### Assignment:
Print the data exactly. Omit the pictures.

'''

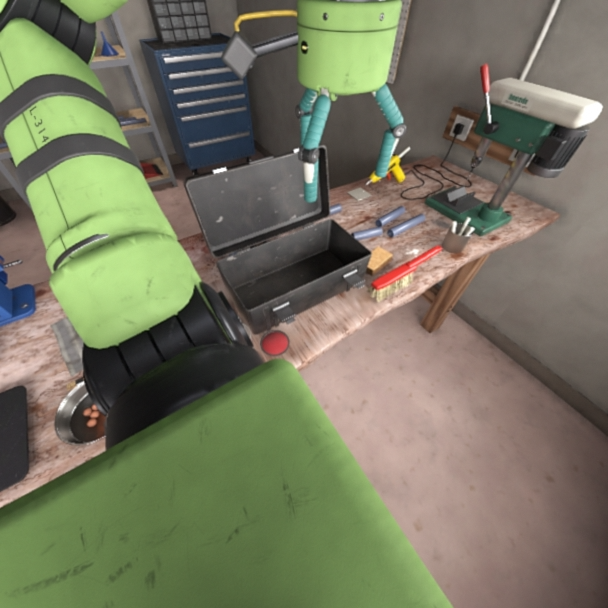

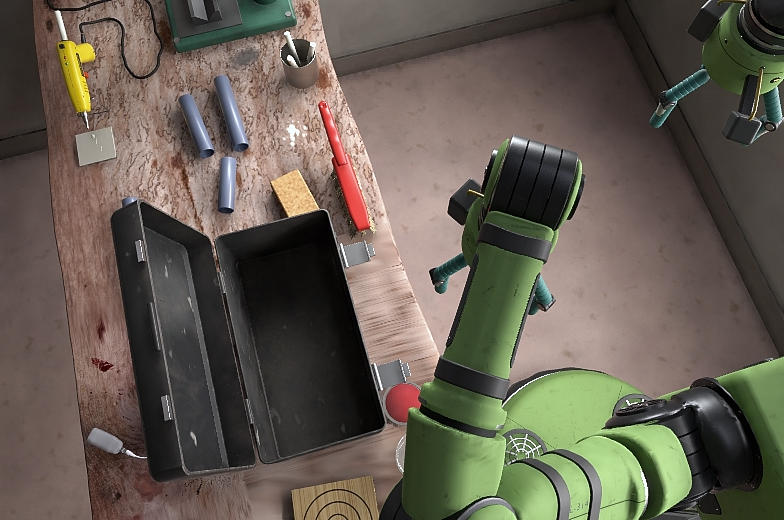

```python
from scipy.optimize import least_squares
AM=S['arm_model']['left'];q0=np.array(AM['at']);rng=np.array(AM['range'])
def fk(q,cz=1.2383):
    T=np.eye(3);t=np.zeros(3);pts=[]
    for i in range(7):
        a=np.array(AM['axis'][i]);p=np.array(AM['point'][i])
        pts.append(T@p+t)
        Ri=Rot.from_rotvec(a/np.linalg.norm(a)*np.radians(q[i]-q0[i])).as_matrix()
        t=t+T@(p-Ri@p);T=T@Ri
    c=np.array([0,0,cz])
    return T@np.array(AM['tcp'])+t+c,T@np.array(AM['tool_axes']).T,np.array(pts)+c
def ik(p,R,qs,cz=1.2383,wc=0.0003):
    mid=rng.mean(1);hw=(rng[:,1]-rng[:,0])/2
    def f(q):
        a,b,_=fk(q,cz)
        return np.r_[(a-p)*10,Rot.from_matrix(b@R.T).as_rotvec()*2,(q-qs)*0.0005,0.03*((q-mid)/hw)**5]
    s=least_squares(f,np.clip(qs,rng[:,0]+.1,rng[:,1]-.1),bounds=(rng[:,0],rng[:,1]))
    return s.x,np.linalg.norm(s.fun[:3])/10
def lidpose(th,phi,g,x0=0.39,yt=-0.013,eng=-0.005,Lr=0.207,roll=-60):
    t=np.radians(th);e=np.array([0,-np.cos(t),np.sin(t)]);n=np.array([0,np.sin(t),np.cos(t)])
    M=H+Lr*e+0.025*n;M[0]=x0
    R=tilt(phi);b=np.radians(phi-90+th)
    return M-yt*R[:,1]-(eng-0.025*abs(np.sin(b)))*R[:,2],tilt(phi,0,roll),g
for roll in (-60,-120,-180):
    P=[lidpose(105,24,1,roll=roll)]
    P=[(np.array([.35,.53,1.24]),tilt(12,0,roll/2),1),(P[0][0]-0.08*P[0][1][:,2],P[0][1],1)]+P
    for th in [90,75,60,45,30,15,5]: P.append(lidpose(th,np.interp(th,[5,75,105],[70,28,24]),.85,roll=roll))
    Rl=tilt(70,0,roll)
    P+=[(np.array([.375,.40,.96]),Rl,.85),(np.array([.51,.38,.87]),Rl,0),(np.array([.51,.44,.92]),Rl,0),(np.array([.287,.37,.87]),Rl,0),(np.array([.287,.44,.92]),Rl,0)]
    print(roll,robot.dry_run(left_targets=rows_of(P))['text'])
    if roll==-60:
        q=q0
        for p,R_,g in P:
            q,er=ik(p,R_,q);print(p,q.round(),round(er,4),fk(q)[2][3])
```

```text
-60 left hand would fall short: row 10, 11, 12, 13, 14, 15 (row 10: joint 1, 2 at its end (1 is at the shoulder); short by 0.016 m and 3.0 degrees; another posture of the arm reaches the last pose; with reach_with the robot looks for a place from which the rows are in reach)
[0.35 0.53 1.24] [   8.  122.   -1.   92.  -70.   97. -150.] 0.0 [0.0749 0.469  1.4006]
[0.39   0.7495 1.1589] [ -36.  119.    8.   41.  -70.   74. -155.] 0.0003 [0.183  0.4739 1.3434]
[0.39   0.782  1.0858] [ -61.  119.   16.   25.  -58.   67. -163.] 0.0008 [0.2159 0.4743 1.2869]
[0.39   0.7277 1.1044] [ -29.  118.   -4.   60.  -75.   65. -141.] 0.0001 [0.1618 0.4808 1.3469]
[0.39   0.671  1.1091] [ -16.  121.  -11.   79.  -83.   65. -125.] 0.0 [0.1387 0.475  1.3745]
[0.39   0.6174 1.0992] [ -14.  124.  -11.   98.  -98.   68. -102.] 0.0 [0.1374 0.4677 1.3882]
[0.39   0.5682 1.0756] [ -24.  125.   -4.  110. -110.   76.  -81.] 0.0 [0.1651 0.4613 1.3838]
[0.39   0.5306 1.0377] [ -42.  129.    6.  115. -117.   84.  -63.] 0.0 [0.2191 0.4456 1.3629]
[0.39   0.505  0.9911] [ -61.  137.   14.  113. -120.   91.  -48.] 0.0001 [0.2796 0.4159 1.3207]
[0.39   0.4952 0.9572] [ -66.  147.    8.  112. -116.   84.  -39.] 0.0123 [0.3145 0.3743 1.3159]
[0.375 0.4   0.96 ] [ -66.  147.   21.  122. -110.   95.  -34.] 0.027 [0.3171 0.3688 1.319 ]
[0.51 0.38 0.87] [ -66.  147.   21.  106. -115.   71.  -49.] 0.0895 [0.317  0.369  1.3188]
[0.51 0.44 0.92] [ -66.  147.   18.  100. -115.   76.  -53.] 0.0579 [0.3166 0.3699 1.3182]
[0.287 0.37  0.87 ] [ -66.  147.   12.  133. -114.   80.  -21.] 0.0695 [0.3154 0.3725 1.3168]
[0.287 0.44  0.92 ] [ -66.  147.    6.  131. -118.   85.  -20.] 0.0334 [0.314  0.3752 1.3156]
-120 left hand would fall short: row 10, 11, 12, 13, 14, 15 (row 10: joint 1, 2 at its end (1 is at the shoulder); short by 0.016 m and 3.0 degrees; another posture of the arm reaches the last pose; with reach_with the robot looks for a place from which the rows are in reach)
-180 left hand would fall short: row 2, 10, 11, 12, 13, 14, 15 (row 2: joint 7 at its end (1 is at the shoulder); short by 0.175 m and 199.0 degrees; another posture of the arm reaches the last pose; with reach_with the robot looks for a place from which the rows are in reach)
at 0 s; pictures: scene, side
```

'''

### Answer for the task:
```python
from scipy.optimize import least_squares
AM=S['arm_model']['left'];q0=np.array(AM['at']);rng=np.array(AM['range'])
def fk(q,cz=1.2383):
    T=np.eye(3);t=np.zeros(3);pts=[]
    for i in range(7):
        a=np.array(AM['axis'][i]);p=np.array(AM['point'][i])
        pts.append(T@p+t)
        Ri=Rot.from_rotvec(a/np.linalg.norm(a)*np.radians(q[i]-q0[i])).as_matrix()
        t=t+T@(p-Ri@p);T=T@Ri
    c=np.array([0,0,cz])
    return T@np.array(AM['tcp'])+t+c,T@np.array(AM['tool_axes']).T,np.array(pts)+c
def ik(p,R,qs,cz=1.2383,wc=0.0003):
    mid=rng.mean(1);hw=(rng[:,1]-rng[:,0])/2
    def f(q):
        a,b,_=fk(q,cz)
        return np.r_[(a-p)*10,Rot.from_matrix(b@R.T).as_rotvec()*2,(q-qs)*0.0005,0.03*((q-mid)/hw)**5]
    s=least_squares(f,np.clip(qs,rng[:,0]+.1,rng[:,1]-.1),bounds=(rng[:,0],rng[:,1]))
    return s.x,np.linalg.norm(s.fun[:3])/10
def lidpose(th,phi,g,x0=0.39,yt=-0.013,eng=-0.005,Lr=0.207,roll=-60):
    t=np.radians(th);e=np.array([0,-np.cos(t),np.sin(t)]);n=np.array([0,np.sin(t),np.cos(t)])
    M=H+Lr*e+0.025*n;M[0]=x0
    R=tilt(phi);b=np.radians(phi-90+th)
    return M-yt*R[:,1]-(eng-0.025*abs(np.sin(b)))*R[:,2],tilt(phi,0,roll),g
for roll in (-60,-120,-180):
    P=[lidpose(105,24,1,roll=roll)]
    P=[(np.array([.35,.53,1.24]),tilt(12,0,roll/2),1),(P[0][0]-0.08*P[0][1][:,2],P[0][1],1)]+P
    for th in [90,75,60,45,30,15,5]: P.append(lidpose(th,np.interp(th,[5,75,105],[70,28,24]),.85,roll=roll))
    Rl=tilt(70,0,roll)
    P+=[(np.array([.375,.40,.96]),Rl,.85),(np.array([.51,.38,.87]),Rl,0),(np.array([.51,.44,.92]),Rl,0),(np.array([.287,.37,.87]),Rl,0),(np.array([.287,.44,.92]),Rl,0)]
    print(roll,robot.dry_run(left_targets=rows_of(P))['text'])
    if roll==-60:
        q=q0
        for p,R_,g in P:
            q,er=ik(p,R_,q);print(p,q.round(),round(er,4),fk(q)[2][3])
```

```text
-60 left hand would fall short: row 10, 11, 12, 13, 14, 15 (row 10: joint 1, 2 at its end (1 is at the shoulder); short by 0.016 m and 3.0 degrees; another posture of the arm reaches the last pose; with reach_with the robot looks for a place from which the rows are in reach)
[0.35 0.53 1.24] [   8.  122.   -1.   92.  -70.   97. -150.] 0.0 [0.0749 0.469  1.4006]
[0.39   0.7495 1.1589] [ -36.  119.    8.   41.  -70.   74. -155.] 0.0003 [0.183  0.4739 1.3434]
[0.39   0.782  1.0858] [ -61.  119.   16.   25.  -58.   67. -163.] 0.0008 [0.2159 0.4743 1.2869]
[0.39   0.7277 1.1044] [ -29.  118.   -4.   60.  -75.   65. -141.] 0.0001 [0.1618 0.4808 1.3469]
[0.39   0.671  1.1091] [ -16.  121.  -11.   79.  -83.   65. -125.] 0.0 [0.1387 0.475  1.3745]
[0.39   0.6174 1.0992] [ -14.  124.  -11.   98.  -98.   68. -102.] 0.0 [0.1374 0.4677 1.3882]
[0.39   0.5682 1.0756] [ -24.  125.   -4.  110. -110.   76.  -81.] 0.0 [0.1651 0.4613 1.3838]
[0.39   0.5306 1.0377] [ -42.  129.    6.  115. -117.   84.  -63.] 0.0 [0.2191 0.4456 1.3629]
[0.39   0.505  0.9911] [ -61.  137.   14.  113. -120.   91.  -48.] 0.0001 [0.2796 0.4159 1.3207]
[0.39   0.4952 0.9572] [ -66.  147.    8.  112. -116.   84.  -39.] 0.0123 [0.3145 0.3743 1.3159]
[0.375 0.4   0.96 ] [ -66.  147.   21.  122. -110.   95.  -34.] 0.027 [0.3171 0.3688 1.319 ]
[0.51 0.38 0.87] [ -66.  147.   21.  106. -115.   71.  -49.] 0.0895 [0.317  0.369  1.3188]
[0.51 0.44 0.92] [ -66.  147.   18.  100. -115.   76.  -53.] 0.0579 [0.3166 0.3699 1.3182]
[0.287 0.37  0.87 ] [ -66.  147.   12.  133. -114.   80.  -21.] 0.0695 [0.3154 0.3725 1.3168]
[0.287 0.44  0.92 ] [ -66.  147.    6.  131. -118.   85.  -20.] 0.0334 [0.314  0.3752 1.3156]
-120 left hand would fall short: row 10, 11, 12, 13, 14, 15 (row 10: joint 1, 2 at its end (1 is at the shoulder); short by 0.016 m and 3.0 degrees; another posture of the arm reaches the last pose; with reach_with the robot looks for a place from which the rows are in reach)
-180 left hand would fall short: row 2, 10, 11, 12, 13, 14, 15 (row 2: joint 7 at its end (1 is at the shoulder); short by 0.175 m and 199.0 degrees; another posture of the arm reaches the last pose; with reach_with the robot looks for a place from which the rows are in reach)
at 0 s; pictures: scene, side
```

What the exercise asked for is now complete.